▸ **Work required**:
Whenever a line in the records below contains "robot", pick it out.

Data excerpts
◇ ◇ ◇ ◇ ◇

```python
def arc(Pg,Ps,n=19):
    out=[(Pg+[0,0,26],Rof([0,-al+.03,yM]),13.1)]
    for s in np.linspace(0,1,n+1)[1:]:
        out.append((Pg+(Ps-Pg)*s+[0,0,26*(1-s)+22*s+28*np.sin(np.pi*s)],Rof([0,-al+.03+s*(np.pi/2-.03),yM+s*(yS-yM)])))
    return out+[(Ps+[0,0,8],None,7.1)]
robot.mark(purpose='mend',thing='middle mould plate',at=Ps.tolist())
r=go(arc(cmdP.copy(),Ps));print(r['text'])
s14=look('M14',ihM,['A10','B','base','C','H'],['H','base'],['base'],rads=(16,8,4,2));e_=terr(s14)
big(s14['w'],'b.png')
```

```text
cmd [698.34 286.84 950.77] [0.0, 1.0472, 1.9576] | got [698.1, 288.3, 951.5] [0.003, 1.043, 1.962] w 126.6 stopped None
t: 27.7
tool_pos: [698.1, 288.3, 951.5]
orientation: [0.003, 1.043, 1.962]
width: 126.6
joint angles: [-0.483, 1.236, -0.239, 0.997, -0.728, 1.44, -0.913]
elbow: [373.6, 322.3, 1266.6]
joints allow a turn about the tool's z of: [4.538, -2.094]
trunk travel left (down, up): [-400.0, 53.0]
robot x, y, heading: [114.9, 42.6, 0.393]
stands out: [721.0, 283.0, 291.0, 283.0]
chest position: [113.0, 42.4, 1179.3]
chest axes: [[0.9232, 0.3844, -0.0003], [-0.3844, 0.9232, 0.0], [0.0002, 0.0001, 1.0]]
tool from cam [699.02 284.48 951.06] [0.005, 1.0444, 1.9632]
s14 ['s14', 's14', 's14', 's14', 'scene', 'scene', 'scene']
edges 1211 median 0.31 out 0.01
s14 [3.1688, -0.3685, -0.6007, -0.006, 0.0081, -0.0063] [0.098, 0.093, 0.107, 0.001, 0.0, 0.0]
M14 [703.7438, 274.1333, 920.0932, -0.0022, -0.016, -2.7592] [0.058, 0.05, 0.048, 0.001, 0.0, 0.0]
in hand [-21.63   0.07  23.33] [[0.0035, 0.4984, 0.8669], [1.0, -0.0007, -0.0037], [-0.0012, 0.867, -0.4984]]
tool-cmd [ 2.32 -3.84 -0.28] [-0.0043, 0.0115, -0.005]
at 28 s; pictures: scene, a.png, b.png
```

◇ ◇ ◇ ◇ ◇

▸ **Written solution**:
robot.mark(purpose='mend',thing='middle mould plate',at=Ps.tolist())
robot x, y, heading: [114.9, 42.6, 0.393]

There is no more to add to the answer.